Rameau's keyboard music was composed for the harpsichord. I wanted to hear this recording of Rameau on the piano by Angela Hewitt because I love Rameau and have been greatly impressed by Ms. Hewitt. I had ambitions of trying to learn some Rameau myself on the piano (I don't play the harpsichord) and wanted to hear it beautifully played. And I wanted to compare the music as performed on the two instruments.
As my fellow Amazon reviewers have noted, this reading on the piano does not replace Rameau on the harpsichord. The earlier instrument has a timbre, a sway, and a linearity that the piano cannot duplicate. With that qualification at the outset, this remains a wonderful recording. When one plays music of this era on the piano, -- Scarlatti, for example, -- it is crucial to remember that the piano is not a harpsichord and that the music must be interpreted using the resources available on the piano rather than attempting to make the piano sound like a harpsichord. Hewitt does so masterfully in her performance of Rameau. She plays with a fluid, legato touch that would be difficult to duplicate on the harpsichord. Equally important, she uses the full dynamic range of the piano to interpret the music in a way that would not be possible on the harpsichord. She uses the pedal lightly and she is able to bring the ever-present and difficult ornamentation in this music to life on the piano. This recording consists of beautiful music-making and offers Rameau in an idiomatic and revelatory reading that should not be faulted simply because it is performed on a modern instrument. Rameau himself noted explicity that many of his harpsichord pieces, such as the chamber-music "Pieces de Clavecin" could be performed by various combinations of instruments, or by a solo instrument. He would have adored Ms. Hewitt.

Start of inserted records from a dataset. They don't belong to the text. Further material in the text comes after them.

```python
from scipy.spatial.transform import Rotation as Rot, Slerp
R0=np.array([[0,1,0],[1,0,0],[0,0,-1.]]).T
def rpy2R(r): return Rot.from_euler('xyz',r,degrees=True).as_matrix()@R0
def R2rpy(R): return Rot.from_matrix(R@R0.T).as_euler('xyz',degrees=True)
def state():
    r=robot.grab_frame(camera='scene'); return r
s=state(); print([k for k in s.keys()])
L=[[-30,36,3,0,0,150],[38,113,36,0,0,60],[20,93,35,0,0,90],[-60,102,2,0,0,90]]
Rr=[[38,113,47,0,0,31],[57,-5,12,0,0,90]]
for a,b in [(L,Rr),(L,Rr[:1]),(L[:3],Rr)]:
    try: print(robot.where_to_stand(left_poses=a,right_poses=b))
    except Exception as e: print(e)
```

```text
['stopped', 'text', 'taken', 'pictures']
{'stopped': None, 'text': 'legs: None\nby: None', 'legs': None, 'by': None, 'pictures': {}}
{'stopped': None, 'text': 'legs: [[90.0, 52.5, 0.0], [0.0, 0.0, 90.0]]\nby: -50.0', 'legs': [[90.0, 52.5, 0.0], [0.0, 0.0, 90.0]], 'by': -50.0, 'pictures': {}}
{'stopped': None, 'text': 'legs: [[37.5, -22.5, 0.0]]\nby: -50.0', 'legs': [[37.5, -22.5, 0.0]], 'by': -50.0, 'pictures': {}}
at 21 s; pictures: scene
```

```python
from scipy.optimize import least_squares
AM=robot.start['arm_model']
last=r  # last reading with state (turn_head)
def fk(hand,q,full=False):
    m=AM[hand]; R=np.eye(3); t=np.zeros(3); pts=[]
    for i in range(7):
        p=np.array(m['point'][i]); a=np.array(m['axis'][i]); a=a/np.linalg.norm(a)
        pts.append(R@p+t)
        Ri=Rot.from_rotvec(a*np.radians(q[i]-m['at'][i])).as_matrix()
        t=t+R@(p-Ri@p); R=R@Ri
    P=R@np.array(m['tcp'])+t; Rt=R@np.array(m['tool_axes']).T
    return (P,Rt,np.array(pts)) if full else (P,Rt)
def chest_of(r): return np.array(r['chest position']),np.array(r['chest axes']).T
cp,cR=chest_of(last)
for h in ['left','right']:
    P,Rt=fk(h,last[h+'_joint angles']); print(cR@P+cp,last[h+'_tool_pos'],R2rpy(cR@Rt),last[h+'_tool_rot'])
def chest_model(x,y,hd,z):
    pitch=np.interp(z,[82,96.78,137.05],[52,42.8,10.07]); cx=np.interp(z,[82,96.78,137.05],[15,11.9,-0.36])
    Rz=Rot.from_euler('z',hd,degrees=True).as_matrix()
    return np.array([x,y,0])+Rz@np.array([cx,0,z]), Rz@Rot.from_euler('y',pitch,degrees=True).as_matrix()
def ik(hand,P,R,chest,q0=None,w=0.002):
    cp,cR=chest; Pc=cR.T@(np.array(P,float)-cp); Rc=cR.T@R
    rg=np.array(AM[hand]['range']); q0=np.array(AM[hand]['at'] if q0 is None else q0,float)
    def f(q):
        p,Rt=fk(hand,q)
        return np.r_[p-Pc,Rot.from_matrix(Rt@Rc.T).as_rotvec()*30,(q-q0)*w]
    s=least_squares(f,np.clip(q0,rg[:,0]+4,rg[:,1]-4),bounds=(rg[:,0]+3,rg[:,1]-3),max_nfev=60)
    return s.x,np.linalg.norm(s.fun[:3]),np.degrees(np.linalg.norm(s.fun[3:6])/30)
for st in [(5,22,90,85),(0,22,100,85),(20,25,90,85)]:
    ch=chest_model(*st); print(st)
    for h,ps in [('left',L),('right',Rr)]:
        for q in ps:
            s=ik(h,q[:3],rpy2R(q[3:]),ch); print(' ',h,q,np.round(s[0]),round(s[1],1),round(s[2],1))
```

Rameau's keyboard music is a combination of the dance music of the earlier French baroque together with various character or genre pieces that were also used extensively by Couperin. The earliest work on this recording, the suite in E minor includes a variety of French dance music, including an allemande, courante, gugue,rigadoun, and a tender and lyrical musette. The dance selections also feature a famous Tamborin, a rhythmic dance that would have been performed as a solo by a dancer with tamborine in hand. The genre pieces include "La rappel des oiseaux" which depicts a convocation of birdshe " and a conluding piece "La villagoise" , a flowing, quiet work in the form of a rondeau.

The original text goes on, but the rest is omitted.